May 1944. When spy Elisabeth de Mornay, code name Cécile, notices a coded transmission from an agent in the field does not bear his usual signature, she suspects his cover has been blown – something that is happening with increasing frequency. With the situation in Occupied France worsening and growing fears that the Resistance has been compromised, Cécile is ordered behind enemy lines.
Having rendezvoused with her fellow agents, Léonie and Dominique, together they have one mission: help the Resistance destabilise German operations to pave the way for the Normandy landings.
But the life of a spy is never straightforward, and the in-fighting within the Resistance makes knowing who to trust ever more difficult. With their lives on the line, all three women will have to make decisions that could cost them everything – for not all their enemies are German.
Elisabeth de Mornay is back in London decoding messages when she notices a discrepancy in the tone of one of the messages. Fearing that the agent has been compromised she finds herself sent back to France on a new mission. As she reconnects with old friends and colleagues in order to help the resistance, she also comes face to face with someone she didn’t expect to see, and they could blow her cover and put her in danger. The question is will they?
Resistance is the follow up to Mara Timon’s debut novel City of Spies and she has managed to maintain the level of action and drama throughout. Elisabeth is a very strong character who manages to juggle her many identities and missions. Not only is she ensuring that messages are sent to England, she is also trying to route out a spy within the resistance, something that comes with considerable danger attached to it. In the world she inhabits where everyone lies for one reason or another you can see the struggles she has with trust, even with the people she has trained with and worked alongside before. With each new situation they are put in, there will always be the chance that they are now playing both sides in order just to survive. With time not on her side, Elisabeth has to make judgement calls quite often and hope they are the right ones.
Elisabeth is also struggling with another dilemma when she crosses paths with her husband who is actually an officer in the German army. He is well aware that she is hiding something from him, but he has taken the stance to not push for answers. You can feel the tension each time they meet, wondering if something will be revealed that will ultimately cost one or both of them their freedom or worse and you do have to wonder if this relationship can survive the war or if it will become a casualty of a different kind.
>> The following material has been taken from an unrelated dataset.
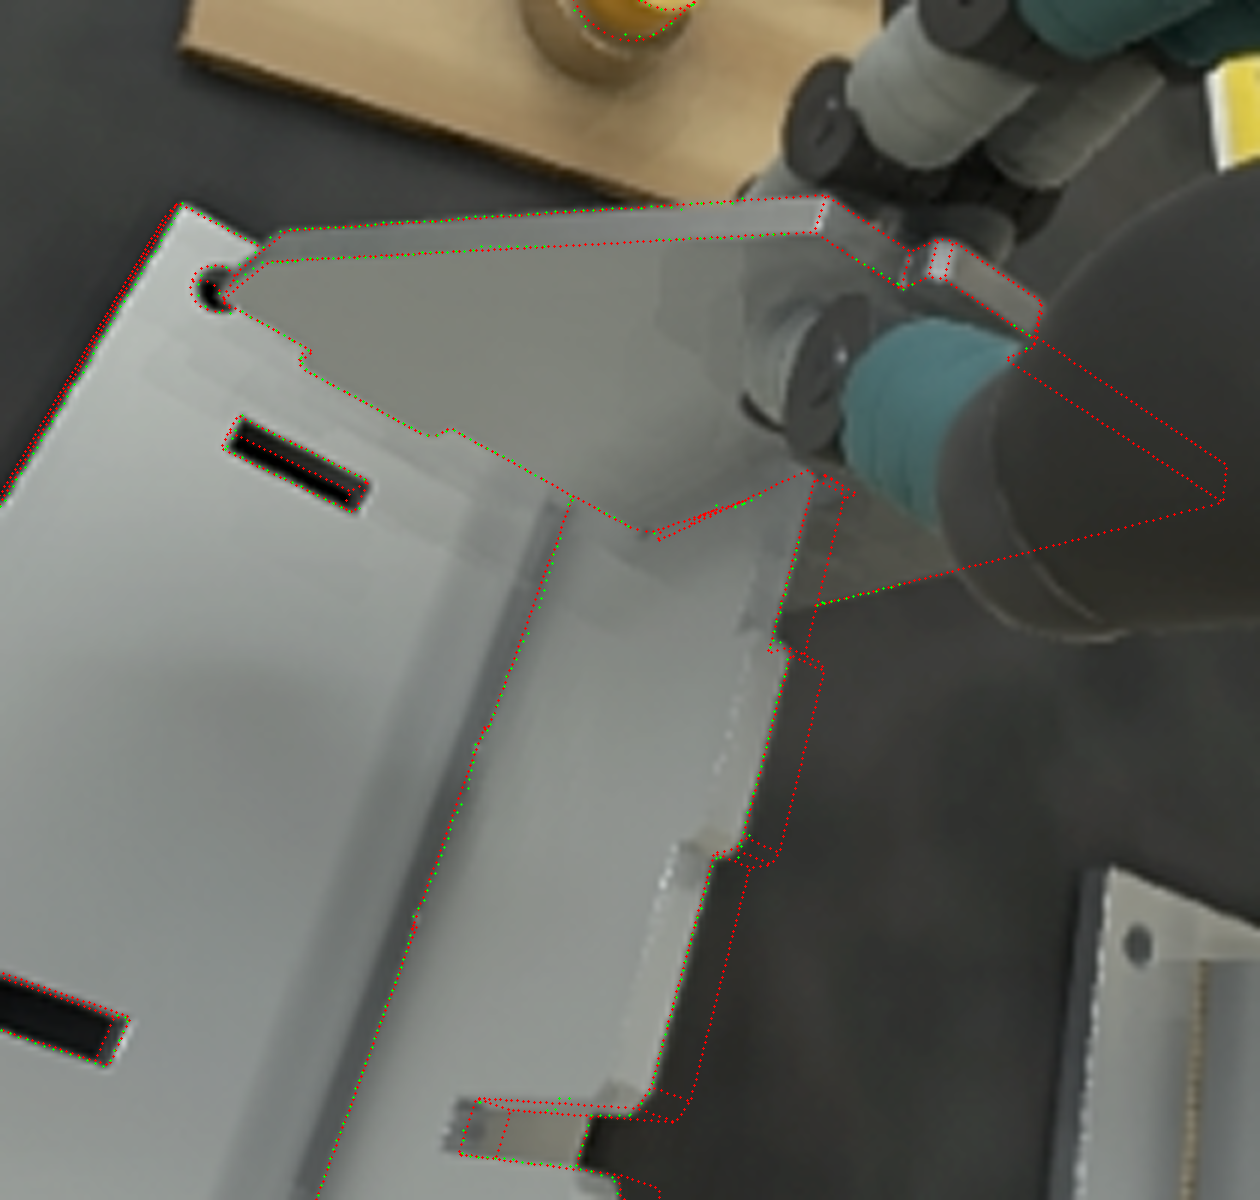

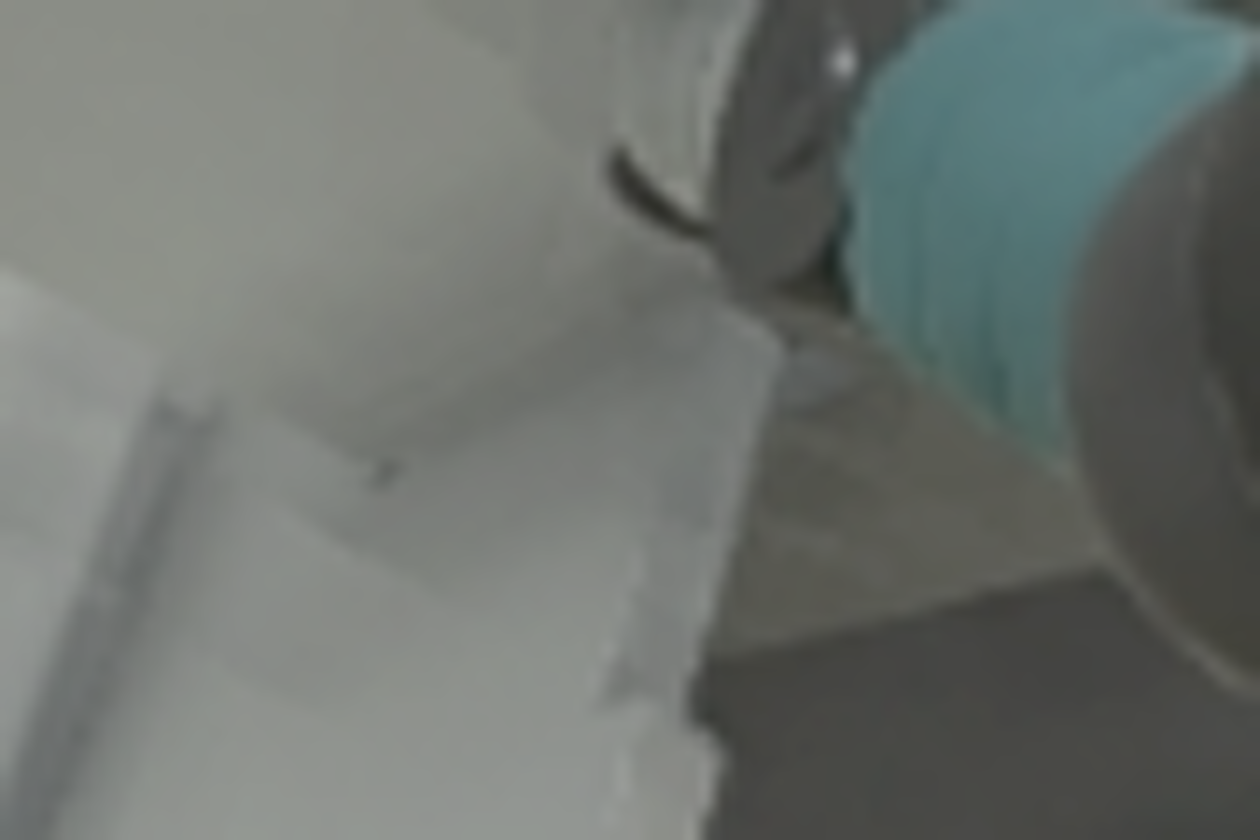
It is quite refreshing to come across a thriller set during WW2 where the main protagonist is female. Elisabeth and her fellow agents Léonie and Dominique find them in situations that many would shy away from, but they are determined to see their missions through at all costs. It is easy to forget that women played a great part in the war effort and Mara Timon has created a series that highlights this perfectly. I am thoroughly enjoying this series and am hoping that we will see more from Elisabeth soon as I feel there is a lot of unfinished business and I am not just talking about the war.
About the Author
Raised in New York, Mara Timon moved to the UK almost 20 years ago; and fell in love with London and the way it melds the old and the new. Growing up with one parent fascinated with literature and the other with history, she started writing from an early age, although it wasn’t until a programme on the BBC caught her interest, and one ‘what if’ led to another, that her first book began to take shape.